Harjes: Yeah. Bristol and Merck had been neck-and-neck in developing these two types of drugs for quite a while. Eventually, it came to look like Keytruda was probably pulling ahead, specifically in first-line lung cancer, which is an enormous indication. We're now waiting for some interim data to see if maybe Opdivo can catch up here.
One way in which Opdivo was able to get some pretty good results recently was just yesterday when the FDA approved a four-week dosing for Opdivo. Previously, it had been dosed every two weeks. So, going from every two weeks to every four weeks is doubling the convenience, essentially. For reference, Keytruda is dosed every three weeks.
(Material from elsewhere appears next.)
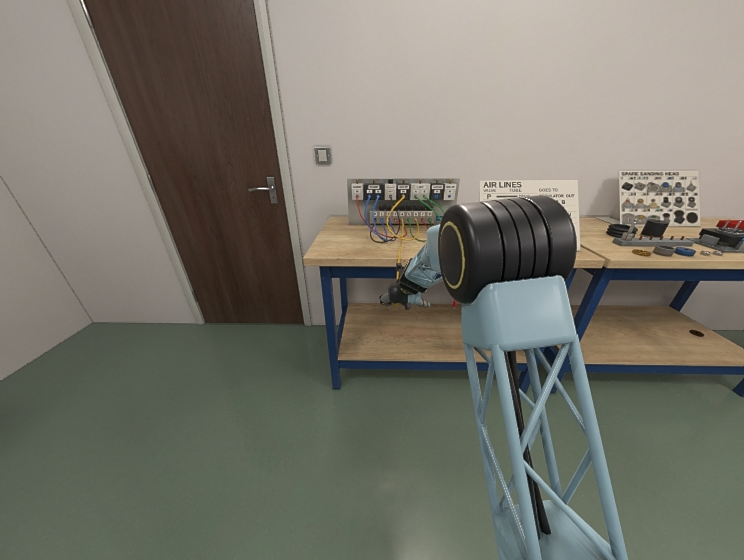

This will be for a majority of its approved indications, and that includes melanoma and second-line lung cancer and bladder cancer. Right now, it's the only PD-1 drug, and there are a lot of them out there besides just the two that we're talking about, that's approved for a four-week dosing schedule.
Campbell: Yeah. This is really a fascinating development. People are going to have to watch the next couple of quarters to see whether or not Opdivo starts to get back some of its mojo. You mentioned that Keytruda had won approval in first-line use in non-small lung cancer. That basically caused sales of Keytruda to skyrocket. And Opdivo sales in the U.S. have pretty much flatlined since then because you're using Keytruda now ahead of Opdivo, you're using Keytruda in the first-line setting and Opdivo isn't used in the first line setting. So, right now, Bristol-Myers' management is saying, how do we make sure that we sure up the market share that we do have in these later lines of treatment until we know that we can actually compete in the first line? And there's opportunity that they're exploring to be able to do that, but that's not approved yet.
So, you look at it and say, if I can make this more convenient to the cancer infusion centers where these are being dosed, maybe I can make sure that I'm solidifying my relationship with those places and this drug continues to get used instead of Keytruda. That will be very interesting, to see how this plays out over the next couple of quarters. As you mentioned, Opdivo was every two weeks, and it was a one-hour infusion. Now, it can be either every two weeks or every four weeks for a half-hour infusion. Now, that infusion time matches Keytruda. But like you mentioned, the four-week dosing schedule is better than Keytruda's three-week.
Harjes: Yeah. If you look at the incentives from the perspective of these infusion centers, this looks pretty favorable, that you have drugs that take the same amount of time to do the infusion, but one of them now has to be done less frequently. That's a good thing. Some analysts are saying that this could help it expand this into the maintenance and adjuvant therapy settings. This is yet another example in this ferocious battle between Keytruda and Opdivo, where one drug is largely ahead and the other one starts to catch up. It's really just been fascinating to watch.
I believe we did an entire episode on this battle about a year ago, if I'm remembering the timeline correctly. Any listeners that are interested in some of the details about the development of these two drugs and how the situation came to be the way it is today, shoot us a note at firstname.lastname@example.org and I'd be happy to send that episode along.
Campbell: Yeah. One final takeaway, too, from my end, as to why we're spending time talking about this, Opdivo's sales in the fourth quarter alone were $1.36 billion. Keytruda's in the fourth quarter were $1.3 billion. So, they are literally neck and neck.
Harjes: But the growth rates are totally different, as you alluded to earlier. Opdivo's Q4 sales were only up 4% year over year, vs. Keytruda's, which were up 169%. So, for two nominal numbers that are fairly similar, the growth rates are totally different. But this battle is clearly not over.